"Cool, look that that little plastic tank! Is it a Tiger?"
[Sigh… it's a Panzer IV]
The above highlights precisely the type of gamers that will and won't love Memoir 44. Moving beyond the rather odd name - I'm not sure this really conveys the D-Day Landings, eh? - this is a beautifully lightweight wargame offering you the chance to move little plastic soldiers, guns, and tanks across a board marked out in hexes.
Now, most wargames involving hexes are almost certainly guaranteed to bring a tear of pain to a beginner's eye. They're generally not too easy to just pick up and play, requiring a few hours of rules reading before you can get started (in my experience). Memoir 44 is the polar opposite of this - quick to set up and simple to understand.
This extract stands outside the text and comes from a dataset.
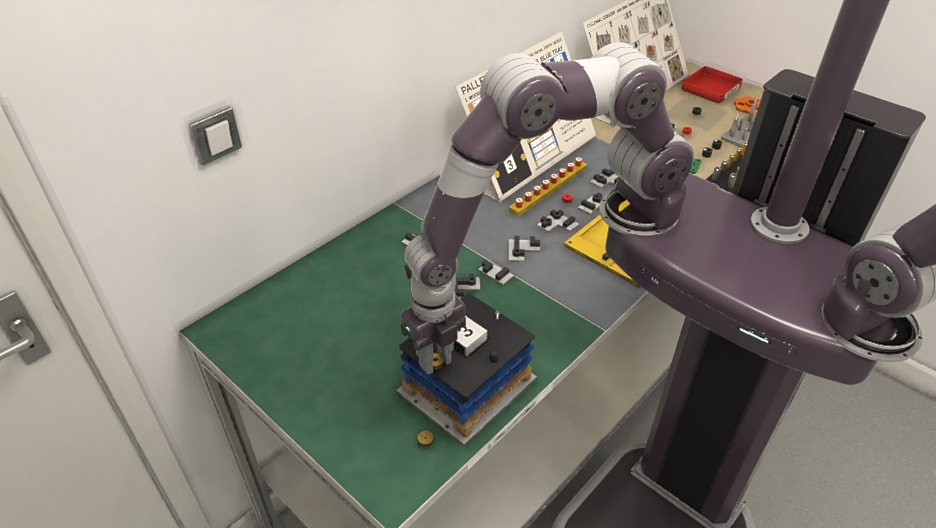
Unlike many World War Two games, Memoir 44 is highly abstracted: all tanks work in the same way (no armour differences or firepower modifiers), all infantry work in the same way (and ignore the effects of platoon and company level support options), and all artillery - you've guessed it - work in the same way. So if you're looking for data over-crunch, move swiftly on without looking inside the box.
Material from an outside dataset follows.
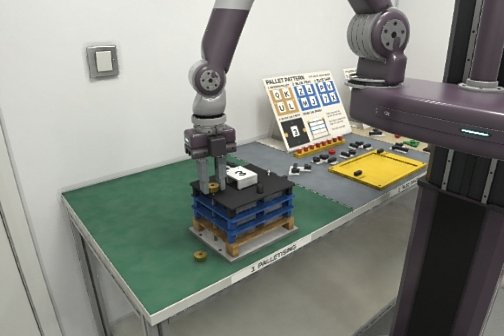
However, if you're looking for a war-themed game that is driven by a clever card-playing mechanism, and comes in a box packed to the rafters with toy soldiers 'Just Like I Used To Play With As A Kid'… read on my friend.
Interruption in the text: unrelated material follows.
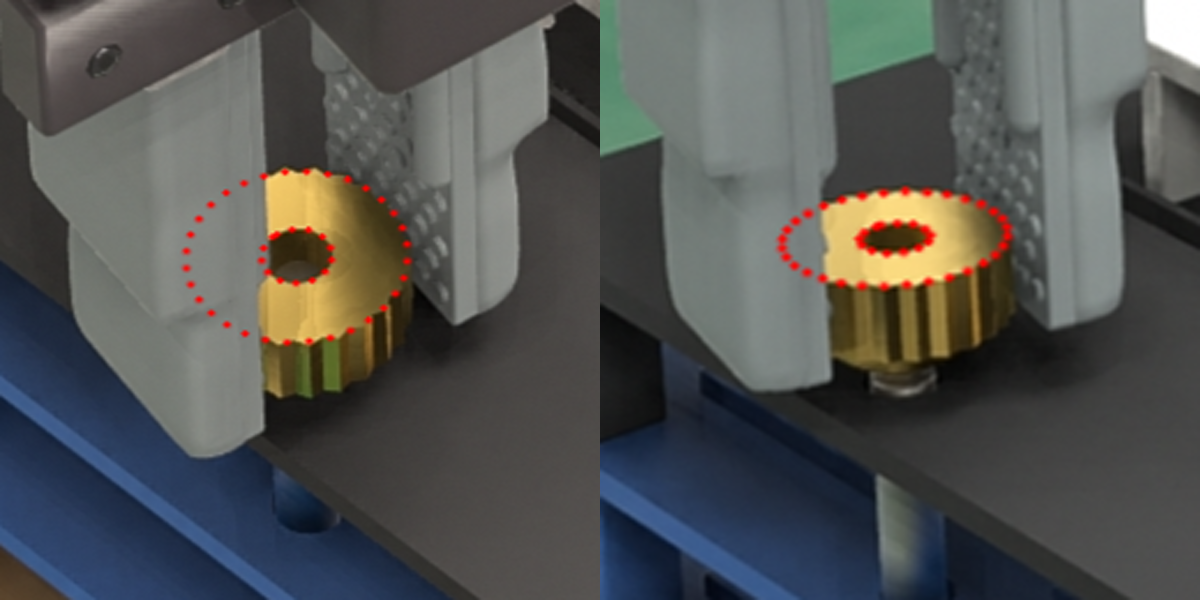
The game contains over a dozen scenarios based on the action in North West Europe on and after D-Day, 1944. Each scenario sets up differently, using cardboard terrain counters on the plain hex board to build something approaching the landscape of the real-life battle about to be refought. Axis and Allie players lay their units out as per the set up - often in an asymmetric match up - and away you go. What you can do each turn is governed by the command cards you hold - these allow you to activate a certain number of units in one or more sectors of the board, and card management is equally as important as any other ability in this game.
Conclusion: Memoir 44 is based on the older Battle Cry game, but moves the action from the American Civil War to World War Two with a smooth grace. So long as you're expecting a light, abstract war-themed game, rather than a simulation of the D-Day Landings, and so long as you're not so caught up in rivet counting to forget that a game should be fun, Memoir 44 is a game you should check out.